Though found in many other languages, a systematic distinction between formal and informal second person pronouns last existed in English over three centuries ago. Yet, we still have a diverse array of strategies at our disposal for expressing our relationship to our conversational partners. Addressing an interlocutor by her name is among them. Knowing her name, of course, requires some degree of intimacy, so calling her by it indicates a close relationship. Going out of your way to learn or remember the name of a person with whom you actually have no real bond is a clever strategy to either, under the best of circumstances, materialize such a bond or, if there are other motives in play, elicit interest in yourself or your cause by—disingenuously—convincing your interlocutor that you are interested in her as a person.

Those “personalized” e-mails that desperately try to flatter you by addressing you by your first name? That guy you had a two-minute conversation with at a party last year who somehow forgot to forget your name in the meanwhile? Nine times out of 10 they’re banking on you being flattered by their good memory and want to use this flattery to their advantage. This should hardly surprise you, and it is not troubling in itself—at least not once you learn to recognize it when you’re on the receiving end. I do think, however, that the pervasive use of this strategy—wielding knowledge of someone’s name to effectively lie about your relationship status or degree of interest in them as a person—does indeed lead to unsavory consequences. I’ll sketch two of them here.

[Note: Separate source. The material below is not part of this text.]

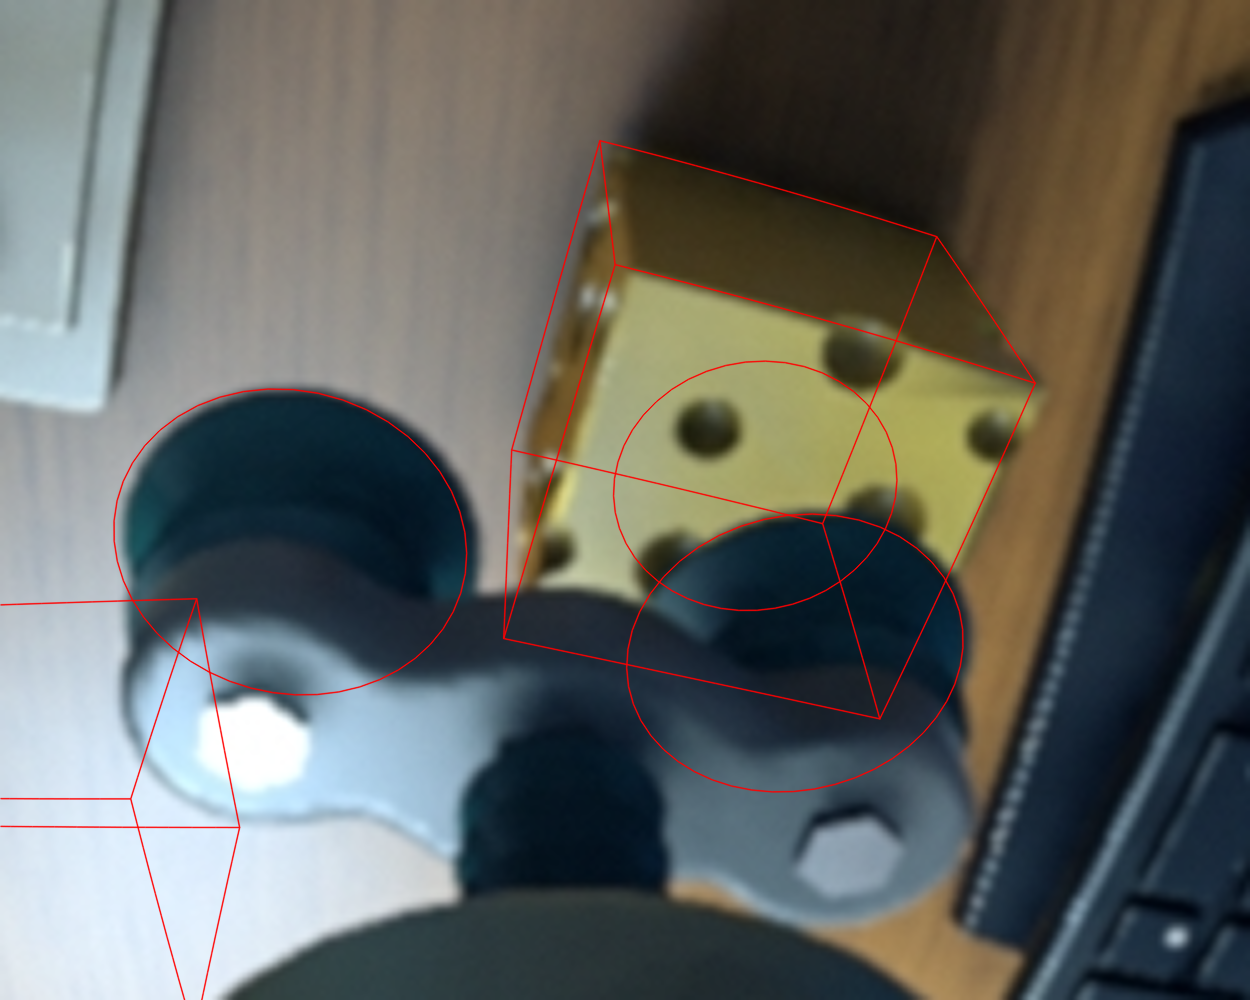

A name is an association between a linguistic object—a set of graphemes or phonemes—and an object in the real world. If you forcefully attach a name to me on the basis of a brief encounter you had with me, you’re not linking the name to deeper aspects of my character—you’re likely linking it to my physical appearance and my most public persona: the way I act toward total strangers. Even if you later get to know me better as a person, the foundation of your conception of me will still be those superficial aspects that are now indelibly linked to my name in your mind. If you had instead waited to solidify your conception of me until you could honestly say you knew who I was as a person, you’d be carrying around a much more authentic picture of me in your head.

In conjunction with this risk of a troubling shift in the content of identity, I would argue that a prevalent use of names in cases where the relationship is not yet close enough to warrant it contributes to a systematic cheapening of identity itself. The strategy as I’ve described it above works by using the name as a proxy for real knowledge about another person—and it’s easy to lose track of the name’s proxy status and assume actual knowledge of the person on the shaky grounds of knowing their name or how they look.

With few exceptions (e.g. settings like classrooms where you can be assured that you will get to know your interlocutors better in the near future), you should not have to work to remember someone else’s name—if you know them well enough already, their name will occur effortlessly to you. If you don’t, you should direct your efforts instead toward getting to know them better.

Tyler Lutz is a fourth-year in the College majoring in physics and English.